Of all the laws of physics, the Pauli Exclusion Principle seems the most like a fiat.  Two innocent fermions would like to snuggle together in the same quantum state, just like their buddies the bosons do (technically, it’s called “bundling”), when in pops Professor Pauli and says (for reasons best known to himself):  “NEINNN!  Es ist streng verboten !!”
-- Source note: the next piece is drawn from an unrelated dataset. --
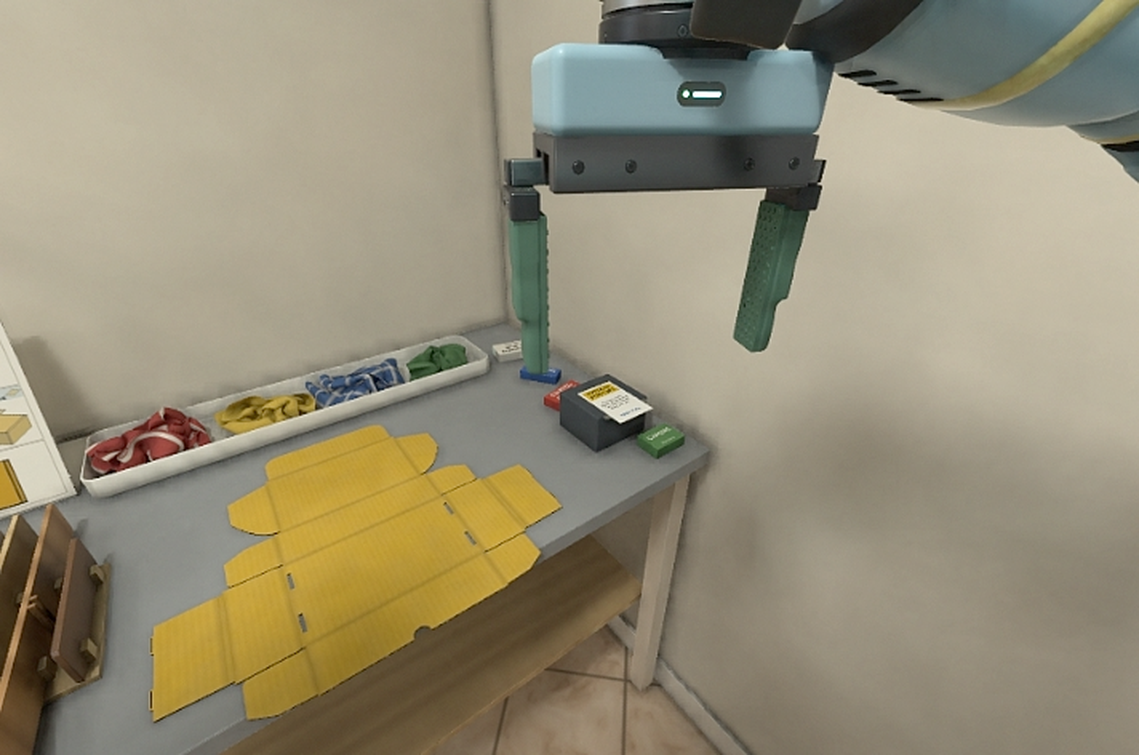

Initially, the Heisenberg Uncertainty Principle feels something like this:  like the children in the Märchen who are warned never to go too near a certain spot in the forest, or a certain room in the castle (or a certain tree in the Garden, if memory serves), physicists are warned not to inquire too nicely into both the location and the momentum of a particle, nor any other pair of conjugate quantities.   But it turns out that the principle need not be stipulated, but can be derived, in various ways.  Thus Feynman, in QED (p. 56), claims that the principle falls out of his favorite technique of adding-up little arrows  -- “There is no need for an uncertainty principle!”  And Stein & Skakarchi (Fourier Analysis, p. 160) show that it follows from that fact that, if a given function is ‘bunched’, then its Fourier transform cannot be:  in which case the mysterious Principle turns out to be a simple truth of mathematics, and not a peculiarity of physics.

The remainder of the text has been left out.